As chair of the House Ways and Means Committee, Neal has jurisdiction over almost all of the domestic policy agenda—a circumstance that, as I wrote last year, has been a thorn in progressives’ sides:

“Richard Neal opposes everything that’s catching fire in the Democratic Party,” [Justice Democrats’ spokesperson Waleed] Shahid says. “Neal’s basically a huge turd,” snaps Sean McElwee, the leftist provocateur and influential co-founder of the think tank Data for Progress. Neal’s committee oversees taxation, Social Security, Medicare, and welfare—nearly every economic issue Democrats hope to tackle. Yet when it comes to the policy ideas that excite the progressive base, he isn’t on board. He’s the only member of the Massachusetts delegation who hasn’t co-sponsored the Green New Deal. He asked his colleagues not to mention Medicare for All by name during a hearing called for the express purpose of discussing the single-payer proposal.

They also accused Neal of slow-walking his request for Trump’s tax returns, which a 1924 law grants the Ways and Means chair the authority to procure. Though Neal eventually did make that move in April 2019, critics say his four-month delay allowed the Trump administration time to run out the clock with court challenges—which they’ve so far succeeded in doing. (Neal also turned down an offer from New York state to request Trump’s state tax returns, arguing that doing so would complicate his federal request.)

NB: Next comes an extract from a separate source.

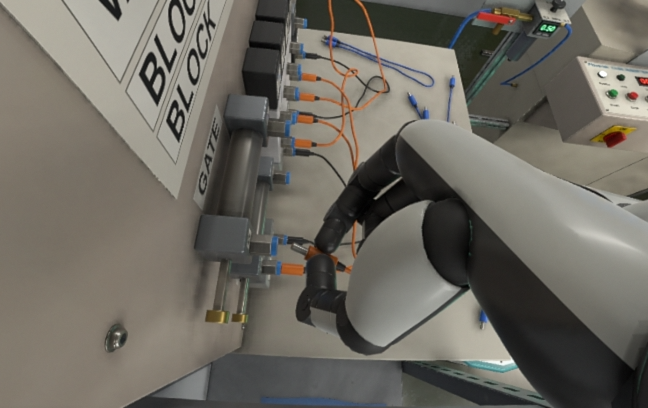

But of even greater concern to the left was Neal’s perceived coziness with corporate interests, many of whom rushed to his financial defense when rumors of a primary challenge swirled: By the time Morse entered the race, Neal had already amassed a $4 million war chest. In Morse’s corner was a unified phalanx of influential progressive groups, such as Indivisible and the Working Families Party, whose support of insurgent candidates had been more scattershot in other contests. Last week, Ocasio-Cortez threw her support behind Morse through her political action committee, a vote of confidence that drew both national attention and donations.

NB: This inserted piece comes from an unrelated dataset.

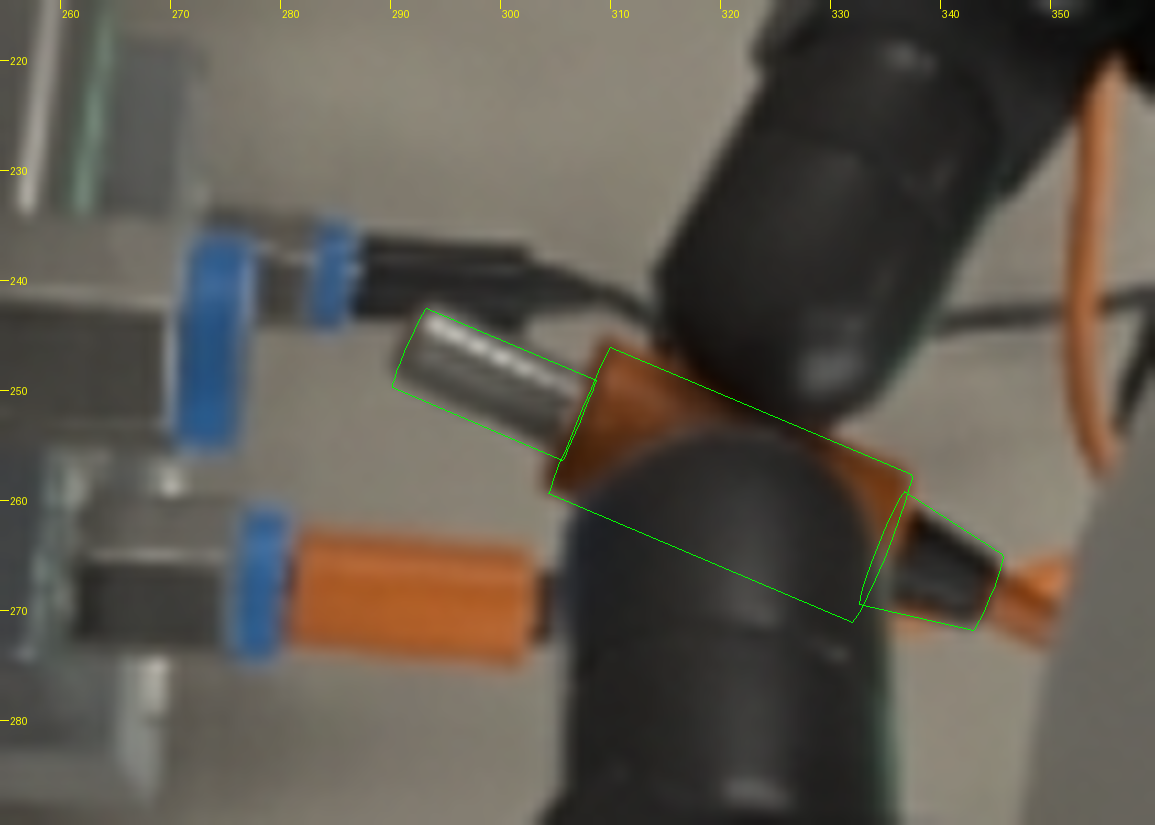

Scandal haunted the final month of the campaign after the Massachusetts College Democrats made vague accusations that Morse hade made inappropriate sexual advances Morse on students at the University of Massachusetts, Amherst, where he served as a guest lecturer. The accusations nearly derailed Morse’s challenge, but subsequent reporting from The Intercept determined that the claims were both unfounded and politically motivated by supporters of Neal, who denied knowledge or involvement. In the end, the episode boosted Morse: He raised nearly half a million dollars and drew more than 400 new volunteers to his campaign as additional details cleared his name.

But ultimately, no amount of national support nor political foul play could persuade Western Massachusetts voters to choose Morse. Many still like the fact that their representative, who will almost certainly win his 17th term in November, is one of Congress’ most powerful members.